Pakistan sets cotton target at 9.64 million bales, but revival still looks distant

Islamabad has raised its cotton ambition for the 2026–27 Kharif season, yet the gap between official targets and field reality remains wide after years of weak output, low yields and policy drift.

Pakistan has set a cotton production target of 9.64 million bales for the 2026–27 Kharif season, to be grown over 2.16 million hectares, as part of a broader crop planning exercise by the Federal Committee on Agriculture (FCA). The same meeting also fixed targets of 9.17 million tonnes of rice, 9.77 million tonnes of maize and 80.3 million tonnes of sugarcane. The figures were confirmed in official and semi-official reporting following the FCA meeting chaired by Food Security Minister Rana Tanveer Hussain.

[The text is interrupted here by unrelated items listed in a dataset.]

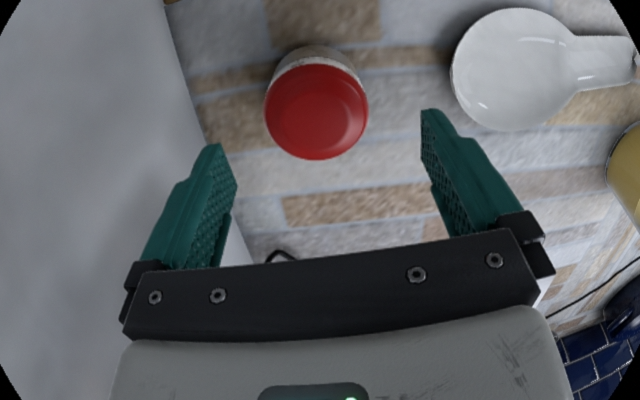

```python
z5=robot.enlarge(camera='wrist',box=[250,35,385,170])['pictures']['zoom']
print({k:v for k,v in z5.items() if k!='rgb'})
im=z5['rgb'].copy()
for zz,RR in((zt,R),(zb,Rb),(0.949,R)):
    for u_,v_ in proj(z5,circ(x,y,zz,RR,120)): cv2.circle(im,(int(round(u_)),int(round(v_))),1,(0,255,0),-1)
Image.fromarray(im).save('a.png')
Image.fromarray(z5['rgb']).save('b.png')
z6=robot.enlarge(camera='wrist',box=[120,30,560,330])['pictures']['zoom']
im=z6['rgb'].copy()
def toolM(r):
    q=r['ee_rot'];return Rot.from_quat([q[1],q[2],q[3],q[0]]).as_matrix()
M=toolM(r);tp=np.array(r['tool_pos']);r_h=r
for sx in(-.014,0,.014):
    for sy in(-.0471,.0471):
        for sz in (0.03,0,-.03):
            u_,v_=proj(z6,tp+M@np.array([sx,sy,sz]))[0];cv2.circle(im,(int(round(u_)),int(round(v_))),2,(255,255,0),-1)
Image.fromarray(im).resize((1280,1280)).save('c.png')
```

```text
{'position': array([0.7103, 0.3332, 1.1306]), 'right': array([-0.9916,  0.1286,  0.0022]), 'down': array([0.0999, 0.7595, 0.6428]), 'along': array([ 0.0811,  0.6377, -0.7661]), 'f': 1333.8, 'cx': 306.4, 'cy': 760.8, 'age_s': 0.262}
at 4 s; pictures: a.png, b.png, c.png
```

The problem is that Pakistan’s cotton sector is starting from a very weak base. Local reporting says production in 2025–26 fell to about 5.607 million bales, far below both this year’s new target and the roughly 15 million bales achieved in 2014–15. That makes the new goal look less like an incremental improvement and more like an attempted recovery from structural decline.

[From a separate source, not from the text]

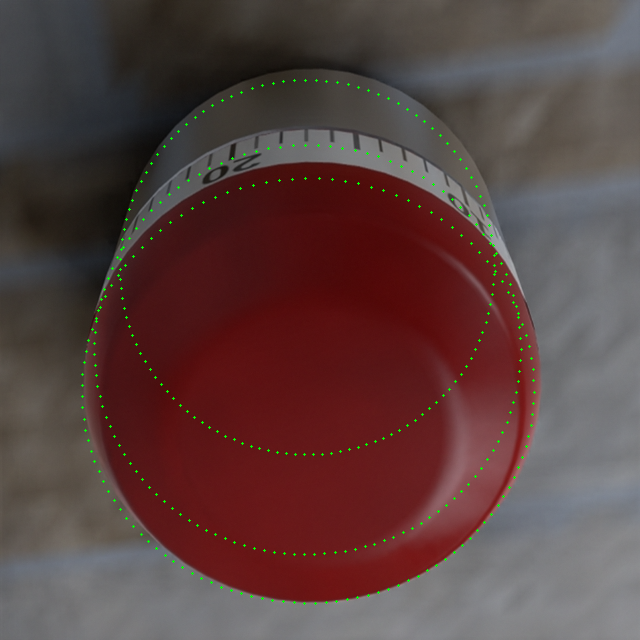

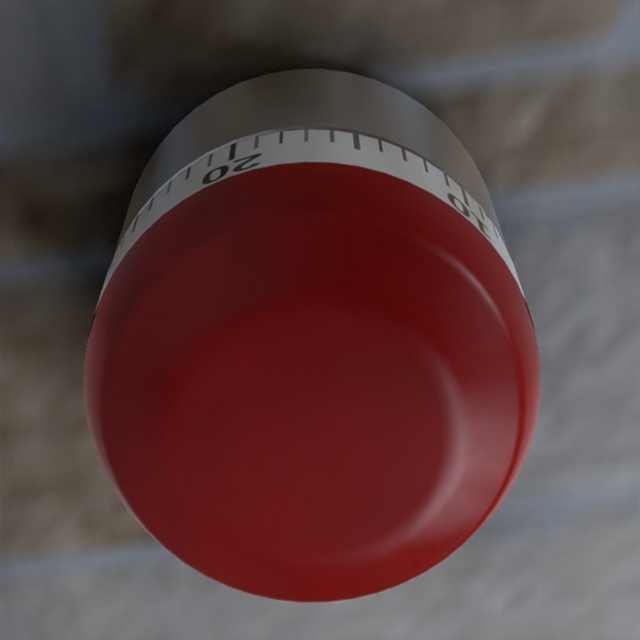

The broader cotton balance sheet remains difficult. The latest USDA assessment forecasts Pakistan’s 2026–27 cotton consumption at 10.2 million bales, with production still well below domestic mill demand, implying continued reliance on imported cotton. USDA also estimates yields around 550 kilograms per hectare, underscoring the productivity gap that continues to hold the sector back.

Ambition is clear, but execution is the real test
The government says it wants to revive agriculture through mechanization, seed-system reform, cotton revival, value addition, better access to finance and export growth. It also says urea availability should remain comfortable, canal-head water availability is projected at 67.45 million acre feet, and agricultural credit could rise to Rs3.062 trillion in FY26, up from Rs2.577 trillion last year.

That policy language is encouraging, but Pakistan’s cotton revival will not be judged by targets alone. It will be judged by whether farmers actually receive better seed, stronger price signals, more reliable water, and commercially viable returns versus competing crops. Until that changes, cotton may remain a declared priority rather than a restored one.